Four hours following reperfusion after middle cerebral artery occlusion, mice were anesthetized with ketamine (100 mg/kg, i.p.) and xylazine (10 mg/kg, i.p.) then prepared for intravital microscopic observation and evaluation of the cerebral microvasculature, as previously described [22, 23]. Briefly, cerebral venules (100 μm length, 25-50 μm diameter) were viewed through a cranial window using an upright fluorescent microscope using a 20× water immersion lens. Color images were captured with a 3 charge coupled device color video camera. Ex vivo carboxyfluorescein diacetate succinimidyl ester (CFDSE) (Molecular Probes, Invitrogen) labeled platelets (100 × 106 cells) derived from a matching donor mouse were administered for visualization and quantification of (green) adherent platelets. Rhodamine 6G (Sigma Chemical) was administered for detection of leukocytes (red). Adherent leukocytes and platelets were defined as cells bound to the venular wall for ≥ 30 and 2 seconds, respectively [6, 15]. Cell adhesion data are expressed as number of cells per millimeter squared of venular surface, calculated from venular diameter and length, assuming cylindrical geometry.

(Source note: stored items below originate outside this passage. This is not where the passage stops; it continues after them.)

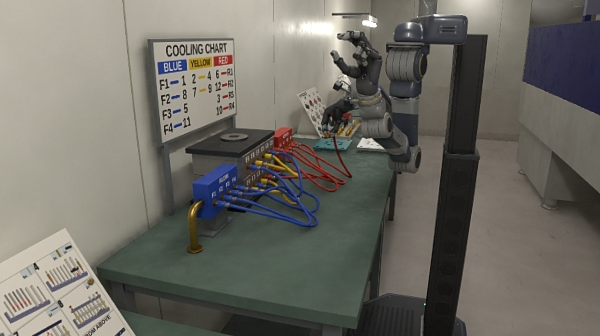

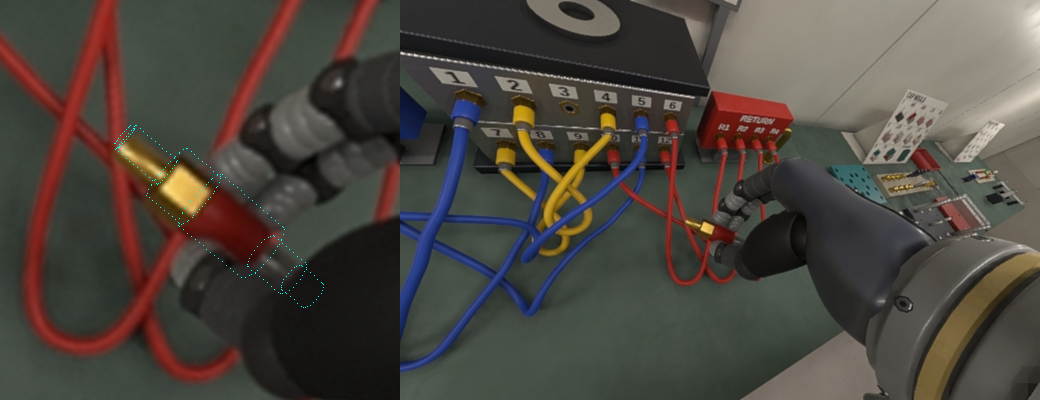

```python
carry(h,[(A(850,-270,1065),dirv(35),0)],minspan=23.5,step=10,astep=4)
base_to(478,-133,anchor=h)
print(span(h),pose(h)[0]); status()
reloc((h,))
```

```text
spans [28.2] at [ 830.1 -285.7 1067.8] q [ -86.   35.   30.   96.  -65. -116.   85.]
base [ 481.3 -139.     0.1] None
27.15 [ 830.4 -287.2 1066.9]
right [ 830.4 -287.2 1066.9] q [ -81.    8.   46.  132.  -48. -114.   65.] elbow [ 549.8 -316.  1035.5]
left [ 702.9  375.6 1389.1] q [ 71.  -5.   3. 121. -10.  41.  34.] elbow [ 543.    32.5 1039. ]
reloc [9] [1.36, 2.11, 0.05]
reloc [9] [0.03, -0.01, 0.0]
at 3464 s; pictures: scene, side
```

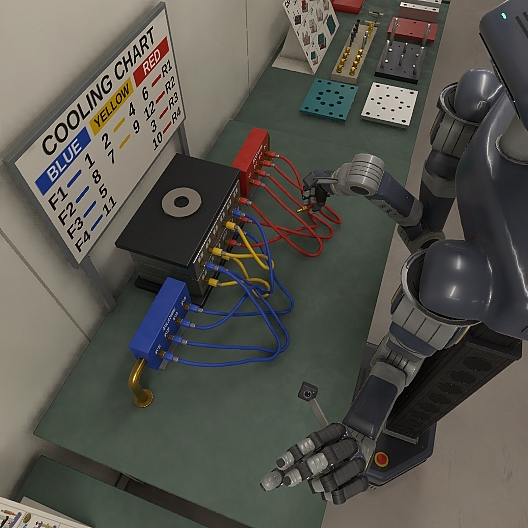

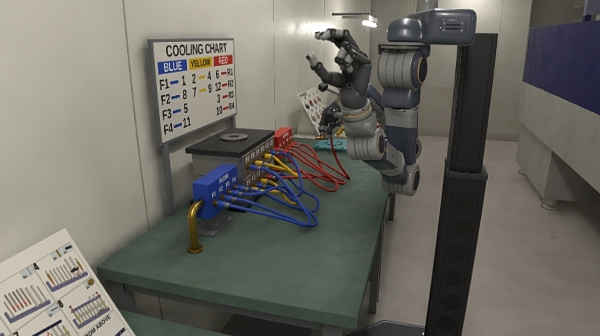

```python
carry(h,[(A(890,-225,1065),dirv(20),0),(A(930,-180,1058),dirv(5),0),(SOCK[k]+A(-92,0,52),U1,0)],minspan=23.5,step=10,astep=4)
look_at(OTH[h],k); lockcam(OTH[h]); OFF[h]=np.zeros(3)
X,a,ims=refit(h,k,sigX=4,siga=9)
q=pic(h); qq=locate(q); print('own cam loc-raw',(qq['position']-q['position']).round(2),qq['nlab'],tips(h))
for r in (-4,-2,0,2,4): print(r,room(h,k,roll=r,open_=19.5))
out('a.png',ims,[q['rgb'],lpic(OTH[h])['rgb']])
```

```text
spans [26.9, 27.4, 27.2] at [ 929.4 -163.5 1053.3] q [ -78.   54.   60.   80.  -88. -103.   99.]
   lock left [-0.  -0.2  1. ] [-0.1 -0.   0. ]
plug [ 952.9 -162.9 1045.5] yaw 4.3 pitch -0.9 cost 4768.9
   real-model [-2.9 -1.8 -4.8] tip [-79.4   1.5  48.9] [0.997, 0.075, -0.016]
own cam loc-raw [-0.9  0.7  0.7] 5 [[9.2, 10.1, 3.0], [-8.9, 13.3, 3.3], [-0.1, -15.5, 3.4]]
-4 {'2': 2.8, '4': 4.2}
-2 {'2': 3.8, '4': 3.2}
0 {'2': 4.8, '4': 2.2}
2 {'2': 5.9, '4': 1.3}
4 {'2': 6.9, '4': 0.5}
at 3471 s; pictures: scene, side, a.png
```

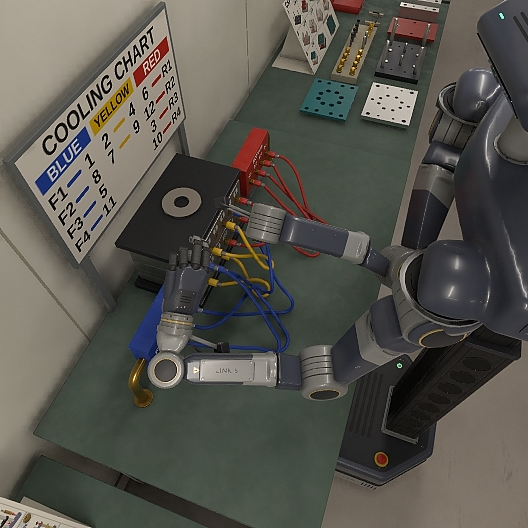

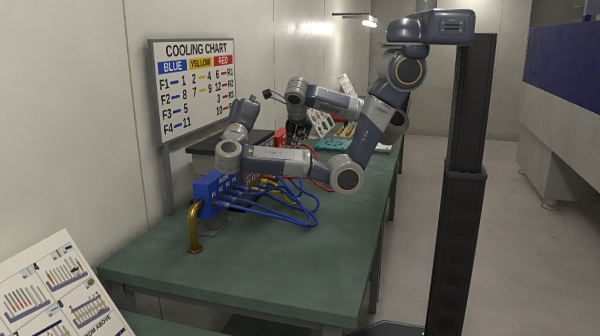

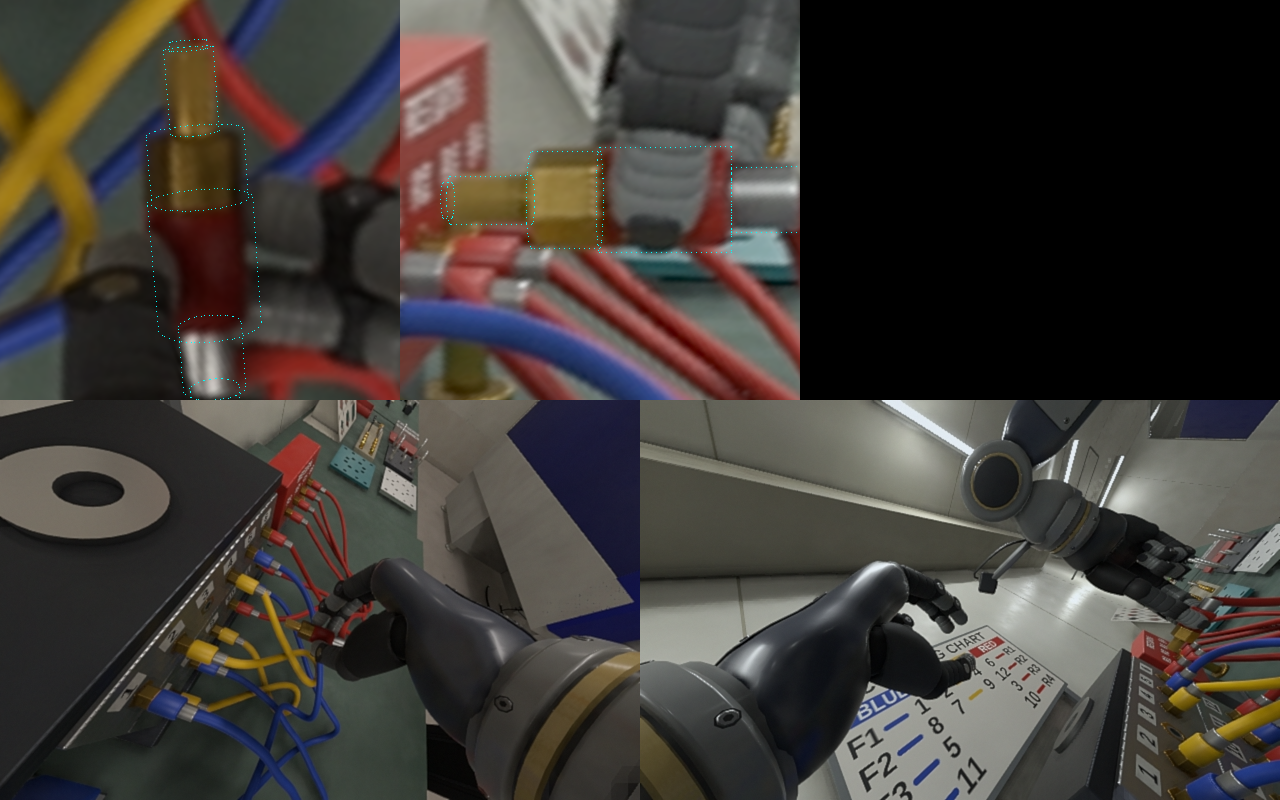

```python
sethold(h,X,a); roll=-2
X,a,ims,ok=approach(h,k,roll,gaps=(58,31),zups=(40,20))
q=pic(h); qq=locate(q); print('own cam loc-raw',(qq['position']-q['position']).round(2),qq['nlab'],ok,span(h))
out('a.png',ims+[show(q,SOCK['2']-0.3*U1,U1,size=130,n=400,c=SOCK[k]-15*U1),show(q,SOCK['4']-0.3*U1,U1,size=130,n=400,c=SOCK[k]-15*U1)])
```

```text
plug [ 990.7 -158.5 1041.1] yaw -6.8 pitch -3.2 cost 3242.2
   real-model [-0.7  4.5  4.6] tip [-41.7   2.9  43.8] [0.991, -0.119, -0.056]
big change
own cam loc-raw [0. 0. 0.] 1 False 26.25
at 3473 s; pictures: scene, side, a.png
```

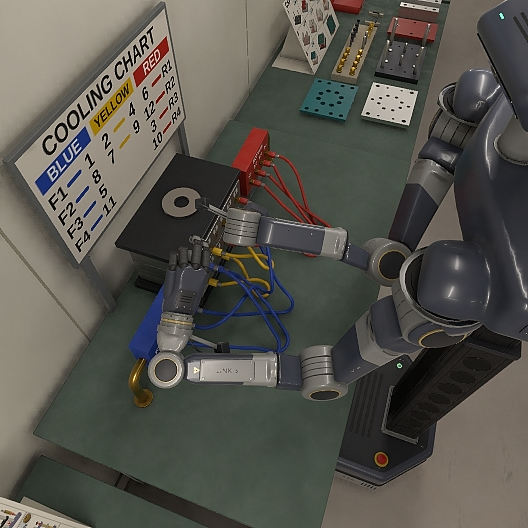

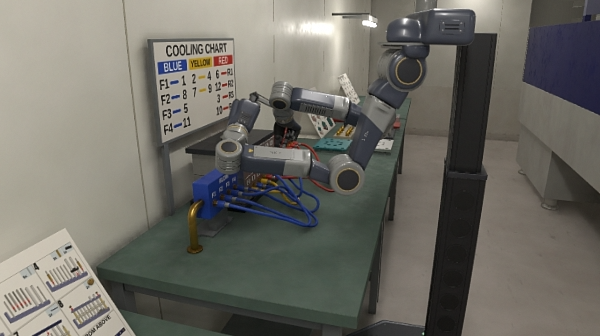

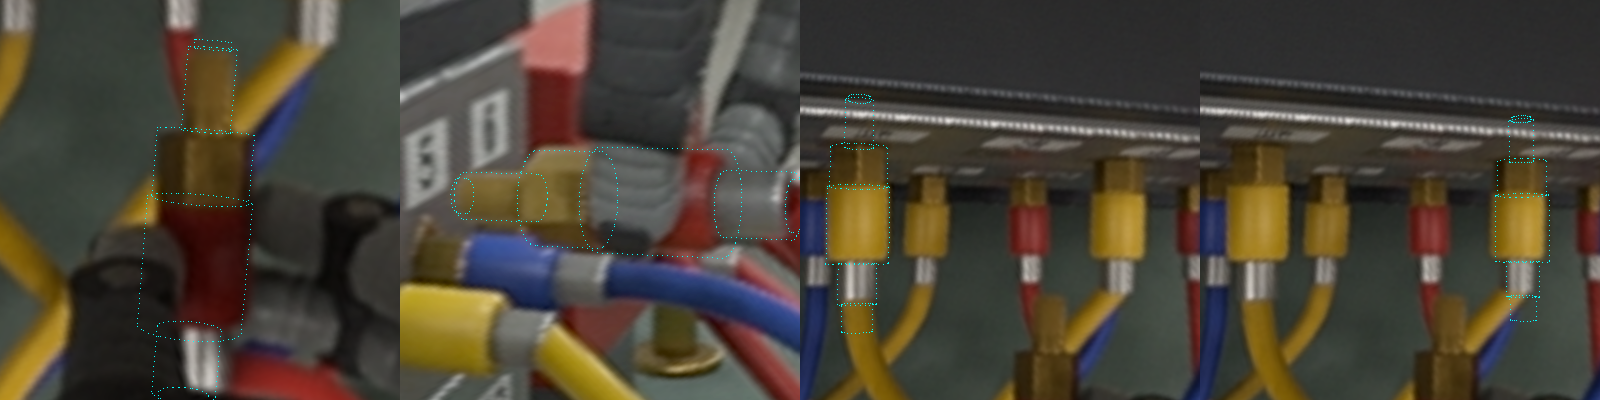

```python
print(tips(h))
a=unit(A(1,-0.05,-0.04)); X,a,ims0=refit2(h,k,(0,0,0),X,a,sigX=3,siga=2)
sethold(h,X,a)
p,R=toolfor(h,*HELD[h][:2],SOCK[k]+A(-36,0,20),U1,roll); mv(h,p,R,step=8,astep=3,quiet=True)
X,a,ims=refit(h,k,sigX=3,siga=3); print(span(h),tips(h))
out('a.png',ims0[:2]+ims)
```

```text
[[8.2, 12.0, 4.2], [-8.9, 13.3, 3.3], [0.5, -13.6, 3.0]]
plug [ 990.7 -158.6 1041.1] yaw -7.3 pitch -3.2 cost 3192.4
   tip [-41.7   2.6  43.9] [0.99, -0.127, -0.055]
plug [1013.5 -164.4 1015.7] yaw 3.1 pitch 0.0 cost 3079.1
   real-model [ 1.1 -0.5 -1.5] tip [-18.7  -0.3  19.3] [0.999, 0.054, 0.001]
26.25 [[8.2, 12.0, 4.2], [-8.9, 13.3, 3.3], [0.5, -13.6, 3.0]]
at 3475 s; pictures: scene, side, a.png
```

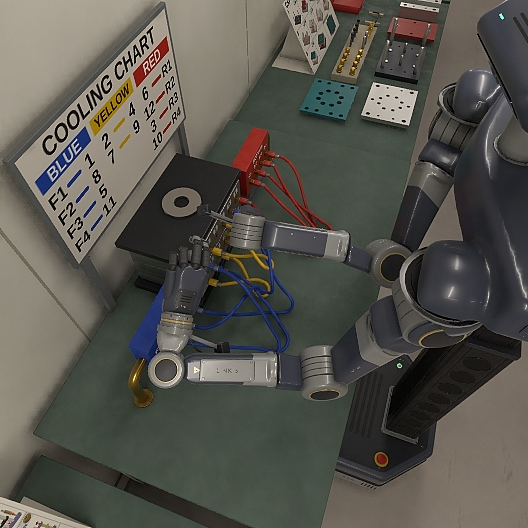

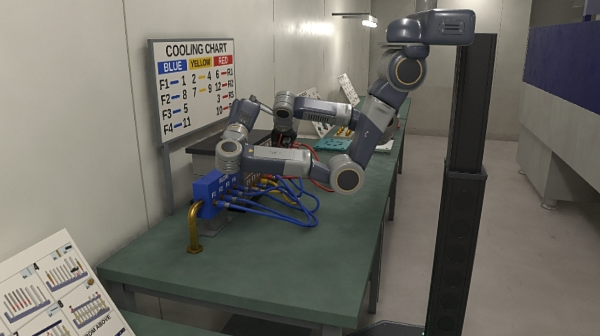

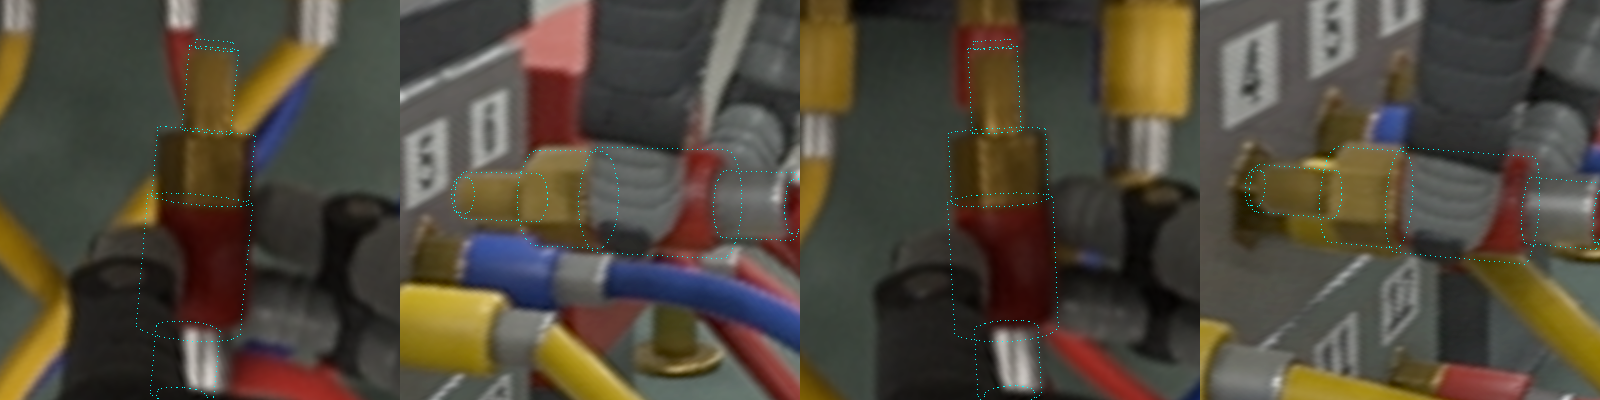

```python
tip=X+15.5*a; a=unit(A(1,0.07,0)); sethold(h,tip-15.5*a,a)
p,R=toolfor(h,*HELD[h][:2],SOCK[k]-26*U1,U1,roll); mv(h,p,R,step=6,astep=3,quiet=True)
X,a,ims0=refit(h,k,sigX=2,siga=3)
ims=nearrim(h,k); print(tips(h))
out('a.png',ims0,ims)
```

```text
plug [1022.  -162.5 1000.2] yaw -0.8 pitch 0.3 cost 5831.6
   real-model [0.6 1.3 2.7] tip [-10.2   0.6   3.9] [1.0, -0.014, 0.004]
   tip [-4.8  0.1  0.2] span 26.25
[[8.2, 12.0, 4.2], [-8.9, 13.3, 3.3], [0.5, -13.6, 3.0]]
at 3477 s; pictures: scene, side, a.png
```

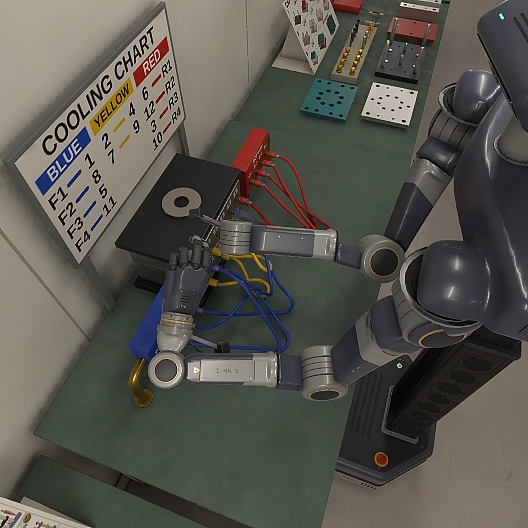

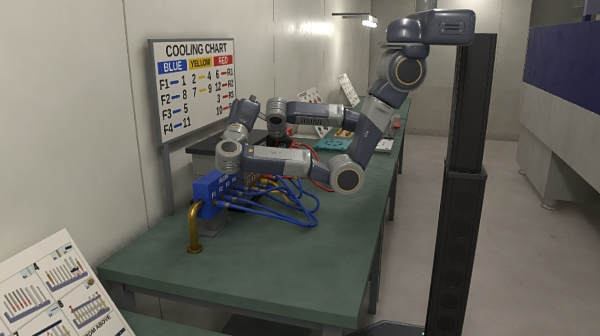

After 24 hours of reperfusion, mice were decapitated under deep anesthesia with ketamine (200 mg/kg, i.p.) and xylazine (20 mg/kg, i.p.) then 1-mm-thick coronal sections of the brain were immersed in 0.05% 2,3,5-triphenyltetrazolium chloride (TTC, Sigma-Aldrich) solution for 30 minutes. The total areas of each brain section and the infarct region were quantified with the software program, NIH image. Infarct volume was corrected for edema as previously described .
Changes in the barrier properties of the cerebral microvasculature were monitored using the Evans blue (EB) extravasation method, as previously described [19, 20]. A 2% solution of EB (Sigma-Aldrich) was administered (4 ml/kg, i.v.) immediately following I/R or after sham operation. Twenty-four hours later, mice were anesthetized with ketamine (100 mg/kg, i.p.) and xylazine (10 mg/kg, i.p.) then plasma sample was collected and brain tissue (right hemisphere with brain stem and dura mater removed) sample was collected after transcardial perfusion with PBS (100 mm Hg, 5 minutes). EB concentrations were determined using a fluorescence spectrophotometer (FLUOstar Optima; BMG LABTECH, Inc.). BBB permeability was estimated by dividing tissue EB concentration (ng/g brain weight) by the plasma concentration (ng/ml).
All of the values are reported as mean ± SE. One-way analysis of variance with Fisher's post-hoc test was used to determine statistical differences between groups. Statistical significance was set at P < 0.05.